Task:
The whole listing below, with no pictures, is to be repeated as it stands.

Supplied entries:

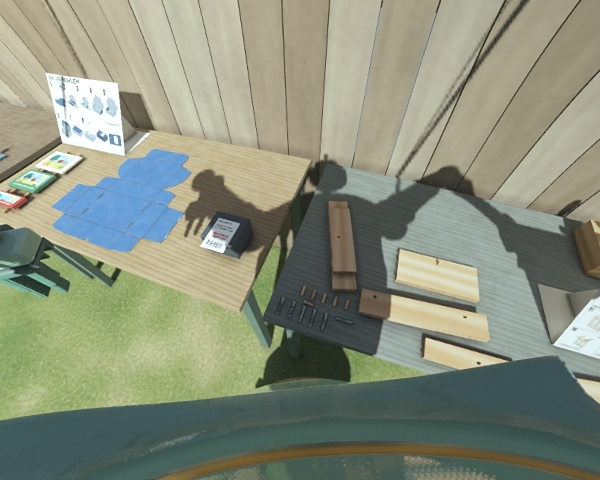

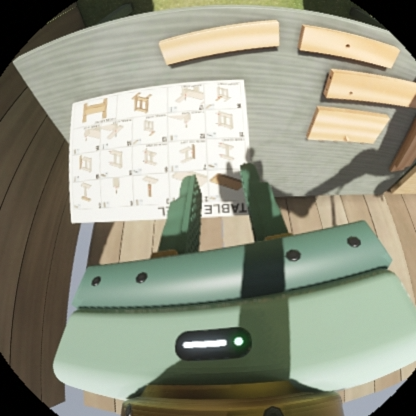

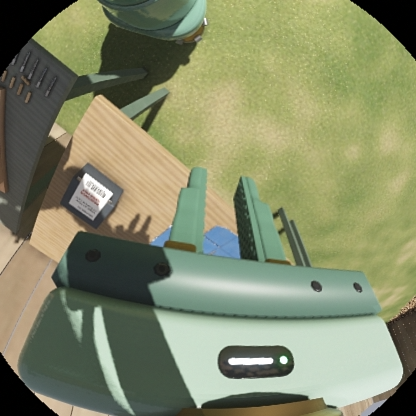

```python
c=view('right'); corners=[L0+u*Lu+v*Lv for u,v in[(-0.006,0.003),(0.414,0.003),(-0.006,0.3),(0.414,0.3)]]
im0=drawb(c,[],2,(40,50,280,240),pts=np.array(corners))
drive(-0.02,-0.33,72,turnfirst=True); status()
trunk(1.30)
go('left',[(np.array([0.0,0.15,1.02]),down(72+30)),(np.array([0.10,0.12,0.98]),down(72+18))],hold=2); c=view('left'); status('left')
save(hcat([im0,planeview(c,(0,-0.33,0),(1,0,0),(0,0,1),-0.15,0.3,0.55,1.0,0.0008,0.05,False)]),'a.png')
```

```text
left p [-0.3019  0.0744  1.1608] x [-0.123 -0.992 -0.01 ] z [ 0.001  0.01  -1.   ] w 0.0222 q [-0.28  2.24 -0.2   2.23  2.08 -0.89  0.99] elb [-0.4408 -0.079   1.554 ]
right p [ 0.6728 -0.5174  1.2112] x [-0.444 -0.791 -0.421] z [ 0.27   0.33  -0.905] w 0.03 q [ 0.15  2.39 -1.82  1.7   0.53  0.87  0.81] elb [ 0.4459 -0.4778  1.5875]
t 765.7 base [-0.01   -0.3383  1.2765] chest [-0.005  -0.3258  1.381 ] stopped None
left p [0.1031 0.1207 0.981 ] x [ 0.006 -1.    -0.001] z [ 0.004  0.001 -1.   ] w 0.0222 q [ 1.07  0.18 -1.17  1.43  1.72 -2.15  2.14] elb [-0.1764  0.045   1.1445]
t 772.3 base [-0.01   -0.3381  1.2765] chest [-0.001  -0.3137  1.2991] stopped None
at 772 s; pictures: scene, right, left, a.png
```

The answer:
```python
c=view('right'); corners=[L0+u*Lu+v*Lv for u,v in[(-0.006,0.003),(0.414,0.003),(-0.006,0.3),(0.414,0.3)]]
im0=drawb(c,[],2,(40,50,280,240),pts=np.array(corners))
drive(-0.02,-0.33,72,turnfirst=True); status()
trunk(1.30)
go('left',[(np.array([0.0,0.15,1.02]),down(72+30)),(np.array([0.10,0.12,0.98]),down(72+18))],hold=2); c=view('left'); status('left')
save(hcat([im0,planeview(c,(0,-0.33,0),(1,0,0),(0,0,1),-0.15,0.3,0.55,1.0,0.0008,0.05,False)]),'a.png')
```

```text
left p [-0.3019  0.0744  1.1608] x [-0.123 -0.992 -0.01 ] z [ 0.001  0.01  -1.   ] w 0.0222 q [-0.28  2.24 -0.2   2.23  2.08 -0.89  0.99] elb [-0.4408 -0.079   1.554 ]
right p [ 0.6728 -0.5174  1.2112] x [-0.444 -0.791 -0.421] z [ 0.27   0.33  -0.905] w 0.03 q [ 0.15  2.39 -1.82  1.7   0.53  0.87  0.81] elb [ 0.4459 -0.4778  1.5875]
t 765.7 base [-0.01   -0.3383  1.2765] chest [-0.005  -0.3258  1.381 ] stopped None
left p [0.1031 0.1207 0.981 ] x [ 0.006 -1.    -0.001] z [ 0.004  0.001 -1.   ] w 0.0222 q [ 1.07  0.18 -1.17  1.43  1.72 -2.15  2.14] elb [-0.1764  0.045   1.1445]
t 772.3 base [-0.01   -0.3381  1.2765] chest [-0.001  -0.3137  1.2991] stopped None
at 772 s; pictures: scene, right, left, a.png
```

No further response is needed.